Shared ground
This passage is a preserved roster: a roll call of David’s elite fighters beyond the headline figures already named earlier in the chapter (2 Samuel 23:8). Its main “theology” is indirect: it shows that David’s rule was supported by identifiable people, not just an abstract army.
Several details stress real-world connections. Many men are marked by father–son identification (the repeated word son), while others are marked by hometowns or group labels (for example, “Harodite,” “Netophathite,” and “of Gibeah … of Benjamin”). The list also includes non-Israelite identifiers (“the Ammonite,” “the Hittite”), and it explicitly places two men as armor-bearers under Joab.
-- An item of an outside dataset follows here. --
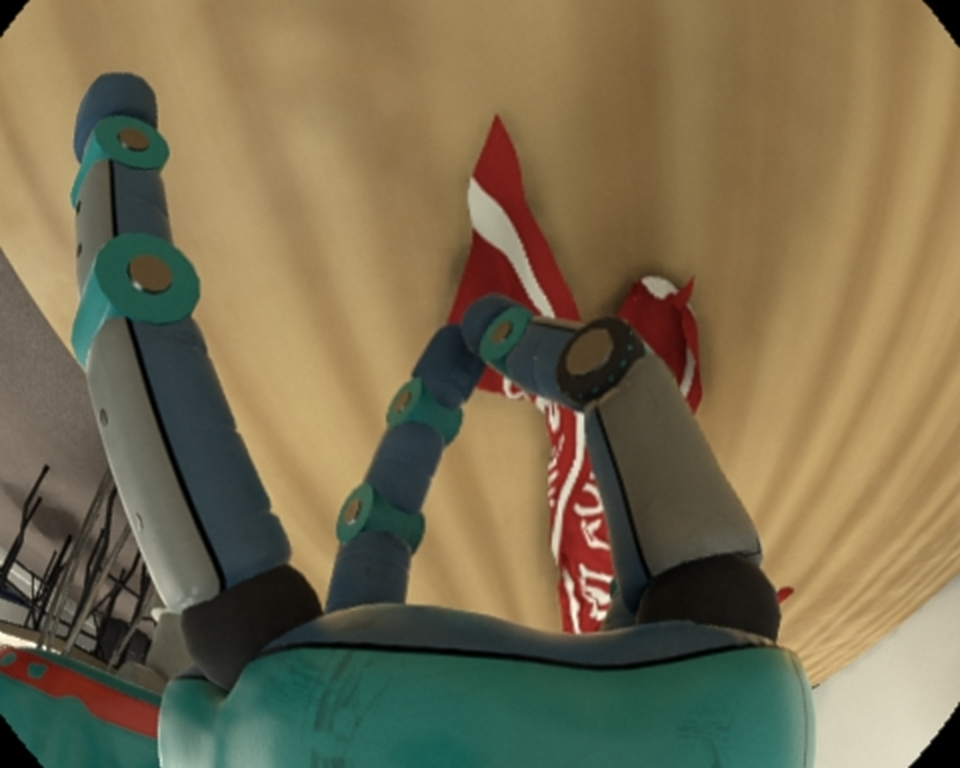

Where interpretation differs
How “the thirty” relates to “thirty-seven in all.” Verse 24 says Asahel was “one of the thirty,” but verse 39 closes with “thirty-seven in all.” Some read “the thirty” as a title for an elite unit whose membership could shift over time (so the total list can exceed thirty). Others think the text preserves overlapping lists from different moments or sources, and the final editor kept both the old title (“the thirty”) and the final headcount (“thirty-seven”).
What to do with “the sons of Jashen, Jonathan.” The wording can be taken as multiple people (“sons of Jashen”) with “Jonathan” as one named member, or as a textual snag where the line may have been copied or punctuated in a confusing way. Most agree the point is still to identify individuals or a clan connection, not to tell a story.
Why the disagreement exists
The passage is a compressed archive-like list. It gives minimal explanation, and several lines can be divided or read in more than one way. Also, elsewhere in Samuel/Chronicles there are similar rosters with small differences, which raises the possibility of multiple traditions or updates being preserved side by side.
What this passage clearly contributes
Explicitly, it expands the catalog of David’s mighty men by naming them with relational and geographic identifiers, notes service under Joab (armor-bearers), includes outsiders among David’s elite (Ammonite; Hittite), and ends with a formal total: “thirty-seven in all,” with Uriah the Hittite named last. Theologically by inference, it underlines that the kingdom’s story includes many contributors and that David’s circle was politically and ethnically mixed, even while being presented as a recognized, countable corps.